The costs and risks involved in licensing partnerships can be "pretty steep," noted Deborah Powell, director of marketing, Cecil Saydah affiliate Design Network, based in Los Angeles.
"If a buyer gives you four feet of space, the question is what do you put in there — something that could sell or something more timeless that more aptly represents your product line," Powell noted.
Many licensors, especially the more prominent, require an upfront fee from manufacturers as a guarantee to the program. As a result, many manufacturers have to reflect the added costs in price points.
"And in the rug business, where there are pretty fixed price points, the added costs are hard to try to tuck away, so generally it appears in the price," Powell added.
Similarly with inventory, especially in the case of importers, there is a risk involved in over-stocking product or not having enough, depending on consumers' receptions.

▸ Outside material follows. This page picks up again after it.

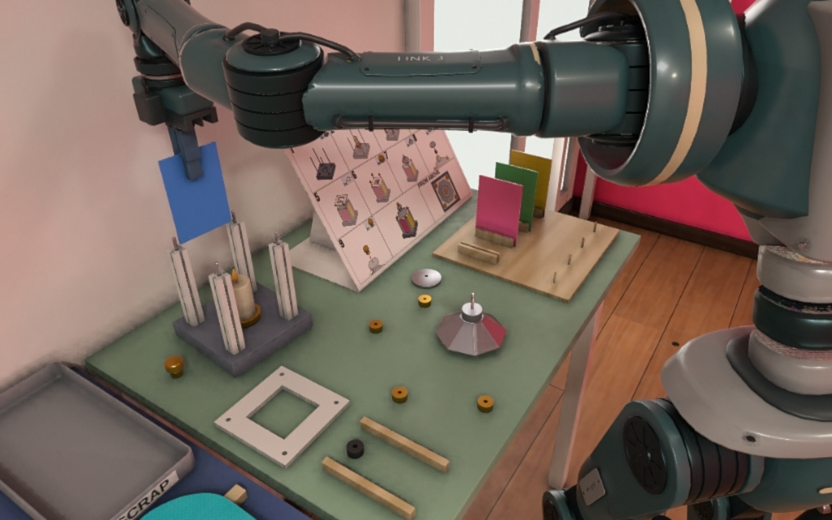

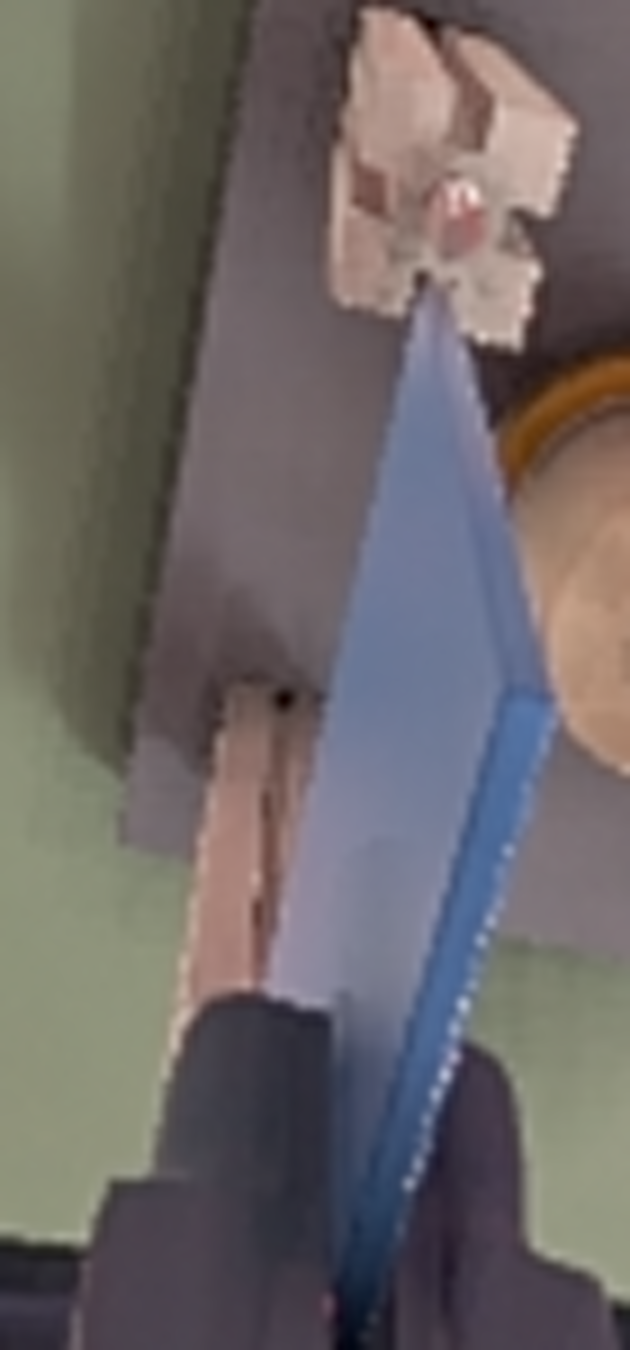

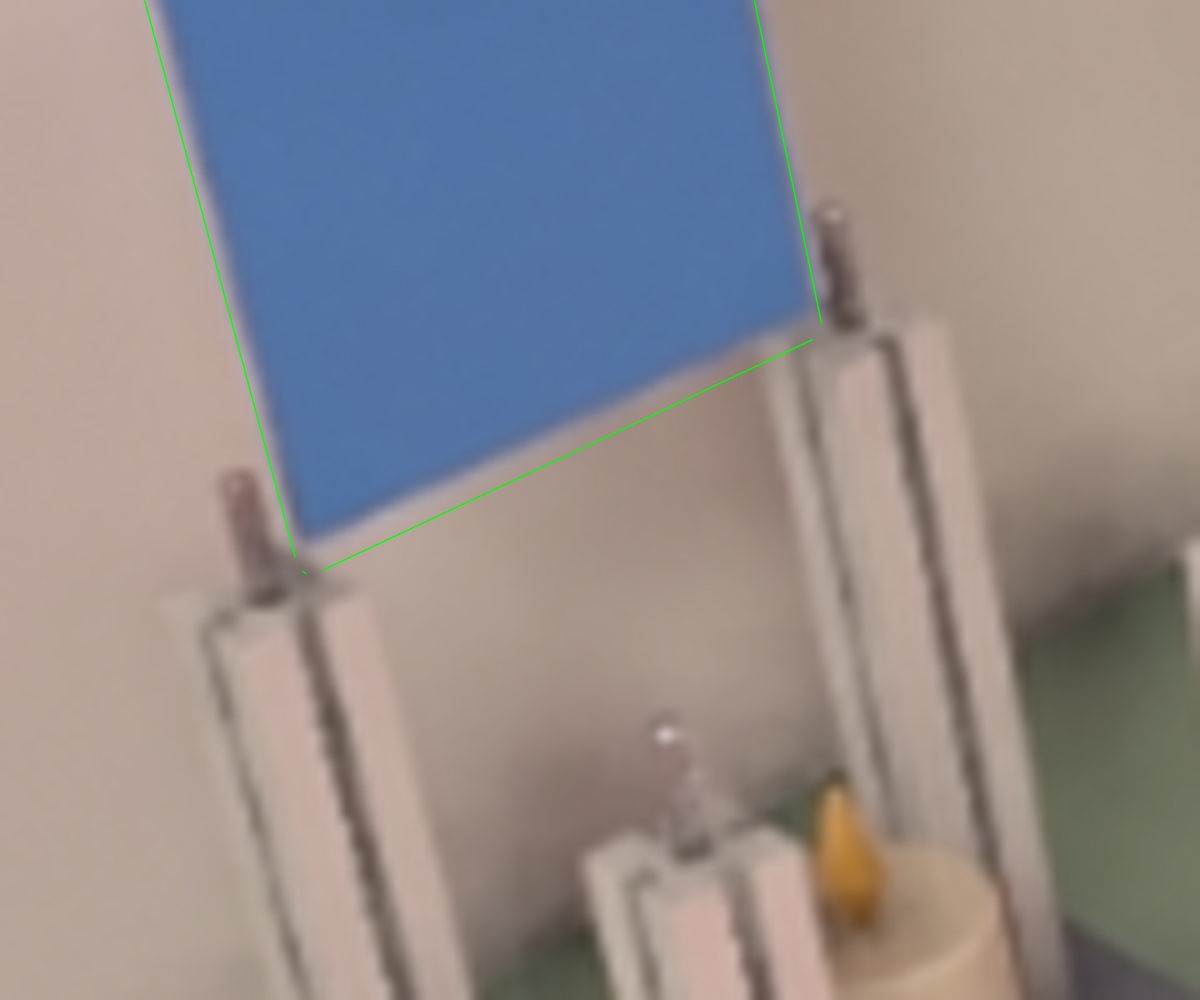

"As a stance, we've decided to choose to work with more non-licensed product, especially in the juvenile category," Powell explained. "We felt it was devoid of selection of non-licensed product and timeless product. For example, with juvenile, parents still have to make the purchase. And while kids may want it, sometimes parents don't go for it."
Speaking with the benefit of almost 20 years of experience as a licensee for numerous properties, Kea Capel, director of marketing and creative services for Troy, NC-based Capel Inc., offered some thoughts regarding the role of licensed area rugs in the retail marketplace.
"What we have learned since 1982 and since working with some very talented people and top-notch concepts is that our product remains strictly an accessory for licensing programs but not the backbone — it can't be," Capel explained. "And that's because of the way the product is driven at retail. It needs to be supported by a major furniture or bedding collection. And without a major player taking up the license in furniture or bedding, you simply don't make an impact. The consumer never really understands the license."
Capel's first license partnership was 20 years ago with American Legacy, which Capel said was successful because the licensor put together a package that coordinated a full line of home textile categories.
"The sale of the product is based — now, for the most part — on furniture vignettes or bedding programs. From there, the consumer wants to build on that look and wants to accessorize that lifestyle, and to do that she goes on to pick wallcoverings and floor coverings."
Capel explained that, to the advantage of area rugs as an important component of a license program, the category is available at more retail outlets where furniture or bedding appear than other components such as wallpaper or lamps. "Rugs are the category most often used on retail sales floor to prop bed ensembles or furniture vignettes," she added. "The consumer is more likely to find the rug merchandised with the rest of vignette."
Capel's most recent licensing agreement — its first partnership in four years — is with Dick Idol.
Ed Vairo, director of creative marketing for Saddle Brook, NJ-based Nourison, noted how important it is to the life of licensed rugs that manufacturers partner with licensors "that know what they are doing" with the property.
"At Calvin Klein, for example, they have very specific ideas about how the product should look and be marketed," Vairo said, regarding Nourison's recent partnership with Calvin Klein. The initial launch of product will be introduced in October at High Point. "As a licensee, we look to them as having a lot to bring to the table."